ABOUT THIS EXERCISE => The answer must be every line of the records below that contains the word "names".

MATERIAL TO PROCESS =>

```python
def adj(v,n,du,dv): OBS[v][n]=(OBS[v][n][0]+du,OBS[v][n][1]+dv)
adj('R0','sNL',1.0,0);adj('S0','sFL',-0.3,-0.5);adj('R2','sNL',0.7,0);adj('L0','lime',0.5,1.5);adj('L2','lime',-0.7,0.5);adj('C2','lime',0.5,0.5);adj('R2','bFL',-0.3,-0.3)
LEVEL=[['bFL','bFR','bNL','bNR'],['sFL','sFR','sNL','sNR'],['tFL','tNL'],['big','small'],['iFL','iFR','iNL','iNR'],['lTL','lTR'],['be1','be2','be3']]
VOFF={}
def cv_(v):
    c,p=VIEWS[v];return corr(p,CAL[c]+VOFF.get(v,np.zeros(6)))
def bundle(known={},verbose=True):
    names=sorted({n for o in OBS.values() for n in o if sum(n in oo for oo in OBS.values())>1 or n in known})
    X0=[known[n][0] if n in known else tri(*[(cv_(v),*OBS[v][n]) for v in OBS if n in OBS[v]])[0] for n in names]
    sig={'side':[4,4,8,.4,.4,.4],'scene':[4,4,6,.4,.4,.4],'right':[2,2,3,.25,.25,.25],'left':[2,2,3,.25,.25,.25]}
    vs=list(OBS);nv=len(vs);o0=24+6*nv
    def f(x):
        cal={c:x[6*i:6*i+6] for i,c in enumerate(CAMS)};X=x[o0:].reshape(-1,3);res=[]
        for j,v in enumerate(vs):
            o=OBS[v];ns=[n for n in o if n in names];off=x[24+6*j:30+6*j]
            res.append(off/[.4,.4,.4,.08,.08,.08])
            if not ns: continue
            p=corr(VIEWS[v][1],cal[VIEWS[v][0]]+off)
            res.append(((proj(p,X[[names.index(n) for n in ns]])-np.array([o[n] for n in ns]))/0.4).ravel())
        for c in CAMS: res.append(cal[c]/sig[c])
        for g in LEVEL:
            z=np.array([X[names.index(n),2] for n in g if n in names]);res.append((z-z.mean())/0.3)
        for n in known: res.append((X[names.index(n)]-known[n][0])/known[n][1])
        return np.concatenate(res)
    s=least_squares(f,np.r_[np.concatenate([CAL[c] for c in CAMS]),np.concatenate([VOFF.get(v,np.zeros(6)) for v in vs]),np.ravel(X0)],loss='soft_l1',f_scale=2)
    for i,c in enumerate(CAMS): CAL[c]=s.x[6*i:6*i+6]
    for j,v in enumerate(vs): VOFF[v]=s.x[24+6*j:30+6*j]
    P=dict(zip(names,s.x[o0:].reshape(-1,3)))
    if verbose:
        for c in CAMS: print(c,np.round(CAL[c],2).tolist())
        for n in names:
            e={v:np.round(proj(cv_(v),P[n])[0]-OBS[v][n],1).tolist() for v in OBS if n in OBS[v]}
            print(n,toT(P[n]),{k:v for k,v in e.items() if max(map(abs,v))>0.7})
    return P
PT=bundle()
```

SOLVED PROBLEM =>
    names=sorted({n for o in OBS.values() for n in o if sum(n in oo for oo in OBS.values())>1 or n in known})
    X0=[known[n][0] if n in known else tri(*[(cv_(v),*OBS[v][n]) for v in OBS if n in OBS[v]])[0] for n in names]
            o=OBS[v];ns=[n for n in o if n in names];off=x[24+6*j:30+6*j]
            res.append(((proj(p,X[[names.index(n) for n in ns]])-np.array([o[n] for n in ns]))/0.4).ravel())
            z=np.array([X[names.index(n),2] for n in g if n in names]);res.append((z-z.mean())/0.3)
        for n in known: res.append((X[names.index(n)]-known[n][0])/known[n][1])
    P=dict(zip(names,s.x[o0:].reshape(-1,3)))
        for n in names:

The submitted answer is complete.